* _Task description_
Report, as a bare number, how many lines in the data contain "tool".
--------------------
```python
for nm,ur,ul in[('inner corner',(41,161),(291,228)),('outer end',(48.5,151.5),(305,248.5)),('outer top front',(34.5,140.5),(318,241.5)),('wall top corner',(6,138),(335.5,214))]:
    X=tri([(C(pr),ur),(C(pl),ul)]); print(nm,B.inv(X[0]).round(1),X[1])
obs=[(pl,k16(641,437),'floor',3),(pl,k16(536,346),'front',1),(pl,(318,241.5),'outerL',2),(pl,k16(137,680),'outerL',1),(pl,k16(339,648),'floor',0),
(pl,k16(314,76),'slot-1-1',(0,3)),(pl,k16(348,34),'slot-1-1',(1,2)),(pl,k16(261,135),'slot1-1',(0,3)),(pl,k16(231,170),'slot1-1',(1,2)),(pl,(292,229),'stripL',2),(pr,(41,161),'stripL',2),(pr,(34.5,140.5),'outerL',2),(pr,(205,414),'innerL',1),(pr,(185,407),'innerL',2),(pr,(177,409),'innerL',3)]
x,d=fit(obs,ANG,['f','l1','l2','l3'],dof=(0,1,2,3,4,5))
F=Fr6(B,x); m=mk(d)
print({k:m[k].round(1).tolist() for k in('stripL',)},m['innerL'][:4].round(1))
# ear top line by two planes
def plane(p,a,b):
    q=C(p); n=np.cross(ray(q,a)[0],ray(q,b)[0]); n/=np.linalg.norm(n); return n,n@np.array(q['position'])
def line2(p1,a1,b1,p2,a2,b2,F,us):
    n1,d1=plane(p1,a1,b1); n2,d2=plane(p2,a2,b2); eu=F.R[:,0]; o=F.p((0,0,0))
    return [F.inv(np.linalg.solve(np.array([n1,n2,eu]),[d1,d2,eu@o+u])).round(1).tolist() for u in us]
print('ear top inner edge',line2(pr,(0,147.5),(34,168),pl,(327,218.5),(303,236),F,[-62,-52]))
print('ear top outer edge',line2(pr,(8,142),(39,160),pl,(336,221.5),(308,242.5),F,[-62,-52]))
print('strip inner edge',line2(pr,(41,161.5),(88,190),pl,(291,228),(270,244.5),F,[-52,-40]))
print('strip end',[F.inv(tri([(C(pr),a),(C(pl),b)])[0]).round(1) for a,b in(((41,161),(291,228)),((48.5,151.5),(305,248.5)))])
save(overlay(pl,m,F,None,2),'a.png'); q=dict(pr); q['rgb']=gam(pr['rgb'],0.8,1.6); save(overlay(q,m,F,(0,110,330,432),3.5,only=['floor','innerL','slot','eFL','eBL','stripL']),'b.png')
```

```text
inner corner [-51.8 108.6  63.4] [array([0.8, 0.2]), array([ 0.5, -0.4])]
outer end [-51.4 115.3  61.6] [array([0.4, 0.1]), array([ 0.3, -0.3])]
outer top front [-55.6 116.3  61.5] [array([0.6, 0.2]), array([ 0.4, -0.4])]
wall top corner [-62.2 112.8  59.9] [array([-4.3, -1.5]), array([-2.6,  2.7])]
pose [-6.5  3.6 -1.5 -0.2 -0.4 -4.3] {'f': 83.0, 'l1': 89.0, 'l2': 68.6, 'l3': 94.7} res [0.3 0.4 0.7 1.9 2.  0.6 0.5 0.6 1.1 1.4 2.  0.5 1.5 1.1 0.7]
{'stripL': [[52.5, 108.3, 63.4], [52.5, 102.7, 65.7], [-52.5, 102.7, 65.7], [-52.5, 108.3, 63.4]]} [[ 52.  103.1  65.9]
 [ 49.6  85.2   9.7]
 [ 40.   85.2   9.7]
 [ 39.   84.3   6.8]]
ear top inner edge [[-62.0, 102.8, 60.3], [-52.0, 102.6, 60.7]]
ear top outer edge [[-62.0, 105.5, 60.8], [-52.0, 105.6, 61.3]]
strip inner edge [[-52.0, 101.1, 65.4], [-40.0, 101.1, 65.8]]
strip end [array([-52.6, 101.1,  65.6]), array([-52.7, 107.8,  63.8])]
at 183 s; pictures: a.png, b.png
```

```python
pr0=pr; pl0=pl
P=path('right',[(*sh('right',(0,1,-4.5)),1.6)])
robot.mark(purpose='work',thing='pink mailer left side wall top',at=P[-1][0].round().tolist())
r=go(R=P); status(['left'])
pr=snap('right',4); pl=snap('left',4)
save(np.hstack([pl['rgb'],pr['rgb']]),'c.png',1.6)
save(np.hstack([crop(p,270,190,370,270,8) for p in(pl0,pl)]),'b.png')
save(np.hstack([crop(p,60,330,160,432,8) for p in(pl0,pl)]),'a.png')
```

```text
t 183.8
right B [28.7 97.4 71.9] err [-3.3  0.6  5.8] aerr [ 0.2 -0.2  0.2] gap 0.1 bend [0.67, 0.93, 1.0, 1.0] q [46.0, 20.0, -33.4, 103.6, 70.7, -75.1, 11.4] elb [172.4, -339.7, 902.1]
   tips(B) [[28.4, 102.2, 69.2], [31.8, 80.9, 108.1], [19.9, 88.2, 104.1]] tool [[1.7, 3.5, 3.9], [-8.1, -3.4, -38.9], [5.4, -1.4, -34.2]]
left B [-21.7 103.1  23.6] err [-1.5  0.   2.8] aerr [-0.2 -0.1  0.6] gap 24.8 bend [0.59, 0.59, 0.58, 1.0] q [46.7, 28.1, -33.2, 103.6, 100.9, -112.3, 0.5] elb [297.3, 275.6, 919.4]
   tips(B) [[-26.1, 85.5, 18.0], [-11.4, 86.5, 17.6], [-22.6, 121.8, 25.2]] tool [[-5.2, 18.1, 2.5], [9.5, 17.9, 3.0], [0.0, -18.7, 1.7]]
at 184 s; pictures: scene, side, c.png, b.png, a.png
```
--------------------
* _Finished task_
2